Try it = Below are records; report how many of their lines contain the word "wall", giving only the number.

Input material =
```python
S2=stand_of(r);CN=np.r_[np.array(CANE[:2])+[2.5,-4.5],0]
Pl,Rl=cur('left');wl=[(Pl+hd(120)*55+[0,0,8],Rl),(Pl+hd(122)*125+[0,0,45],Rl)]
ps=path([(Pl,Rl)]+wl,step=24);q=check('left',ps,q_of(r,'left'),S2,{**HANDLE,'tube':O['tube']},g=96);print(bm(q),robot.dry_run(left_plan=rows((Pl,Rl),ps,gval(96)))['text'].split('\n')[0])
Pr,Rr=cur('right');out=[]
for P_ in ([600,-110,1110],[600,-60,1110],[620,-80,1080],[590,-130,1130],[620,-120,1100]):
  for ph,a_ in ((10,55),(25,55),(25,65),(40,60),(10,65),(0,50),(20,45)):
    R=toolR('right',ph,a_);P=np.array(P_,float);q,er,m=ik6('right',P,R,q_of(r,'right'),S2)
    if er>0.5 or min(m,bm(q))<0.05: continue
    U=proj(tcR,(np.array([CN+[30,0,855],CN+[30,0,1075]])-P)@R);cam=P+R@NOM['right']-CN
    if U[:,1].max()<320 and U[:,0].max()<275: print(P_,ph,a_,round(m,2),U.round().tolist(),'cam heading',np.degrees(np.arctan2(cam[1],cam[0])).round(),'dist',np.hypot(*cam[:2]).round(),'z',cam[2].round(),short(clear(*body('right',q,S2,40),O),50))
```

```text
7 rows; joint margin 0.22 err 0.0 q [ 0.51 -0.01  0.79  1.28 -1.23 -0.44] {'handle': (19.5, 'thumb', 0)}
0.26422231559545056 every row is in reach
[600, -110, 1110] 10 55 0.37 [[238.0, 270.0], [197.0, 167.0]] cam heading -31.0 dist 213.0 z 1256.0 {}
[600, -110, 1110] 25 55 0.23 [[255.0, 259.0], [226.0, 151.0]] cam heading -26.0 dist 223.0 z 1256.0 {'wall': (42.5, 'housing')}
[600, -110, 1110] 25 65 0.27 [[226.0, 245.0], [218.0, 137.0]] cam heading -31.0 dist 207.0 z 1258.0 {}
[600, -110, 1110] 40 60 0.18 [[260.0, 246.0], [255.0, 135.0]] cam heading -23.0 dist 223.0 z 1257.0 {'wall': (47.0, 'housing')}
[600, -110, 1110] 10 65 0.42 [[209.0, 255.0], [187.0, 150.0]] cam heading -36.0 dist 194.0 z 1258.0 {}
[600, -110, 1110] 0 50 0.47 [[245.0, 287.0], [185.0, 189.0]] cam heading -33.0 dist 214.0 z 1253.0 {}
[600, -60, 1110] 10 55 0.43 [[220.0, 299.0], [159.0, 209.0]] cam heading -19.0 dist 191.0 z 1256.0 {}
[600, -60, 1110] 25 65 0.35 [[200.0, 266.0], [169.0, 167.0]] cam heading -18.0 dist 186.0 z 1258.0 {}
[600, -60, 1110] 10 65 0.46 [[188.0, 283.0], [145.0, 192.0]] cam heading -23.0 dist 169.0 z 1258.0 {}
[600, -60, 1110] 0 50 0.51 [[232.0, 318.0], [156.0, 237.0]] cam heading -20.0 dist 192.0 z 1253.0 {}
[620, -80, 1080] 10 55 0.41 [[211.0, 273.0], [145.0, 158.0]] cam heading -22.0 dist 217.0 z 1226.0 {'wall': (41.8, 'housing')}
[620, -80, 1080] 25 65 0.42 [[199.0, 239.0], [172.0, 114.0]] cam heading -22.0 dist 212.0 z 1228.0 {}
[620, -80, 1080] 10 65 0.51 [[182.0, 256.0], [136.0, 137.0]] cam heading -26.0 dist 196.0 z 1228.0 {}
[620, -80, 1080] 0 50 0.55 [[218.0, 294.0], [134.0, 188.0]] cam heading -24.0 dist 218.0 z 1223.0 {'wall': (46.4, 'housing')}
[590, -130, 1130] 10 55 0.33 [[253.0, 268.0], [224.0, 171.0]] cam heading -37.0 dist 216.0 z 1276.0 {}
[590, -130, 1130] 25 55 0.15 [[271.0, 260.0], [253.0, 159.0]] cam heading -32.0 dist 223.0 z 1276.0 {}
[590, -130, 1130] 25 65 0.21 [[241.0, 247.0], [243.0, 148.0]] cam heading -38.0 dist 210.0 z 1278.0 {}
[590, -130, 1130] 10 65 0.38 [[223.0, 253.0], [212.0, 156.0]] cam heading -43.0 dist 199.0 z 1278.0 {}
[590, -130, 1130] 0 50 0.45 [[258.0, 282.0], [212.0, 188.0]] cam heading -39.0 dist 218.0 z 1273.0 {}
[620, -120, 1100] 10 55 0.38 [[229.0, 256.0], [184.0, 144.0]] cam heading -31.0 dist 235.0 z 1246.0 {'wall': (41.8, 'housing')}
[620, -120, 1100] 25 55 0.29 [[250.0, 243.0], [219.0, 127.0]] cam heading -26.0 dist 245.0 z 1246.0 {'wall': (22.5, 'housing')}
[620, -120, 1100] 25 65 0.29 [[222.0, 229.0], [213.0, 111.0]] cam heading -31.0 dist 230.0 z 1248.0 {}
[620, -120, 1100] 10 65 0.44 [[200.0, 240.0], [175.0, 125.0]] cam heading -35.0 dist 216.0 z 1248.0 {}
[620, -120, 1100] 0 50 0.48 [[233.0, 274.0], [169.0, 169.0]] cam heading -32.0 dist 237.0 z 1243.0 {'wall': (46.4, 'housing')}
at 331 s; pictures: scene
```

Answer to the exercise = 7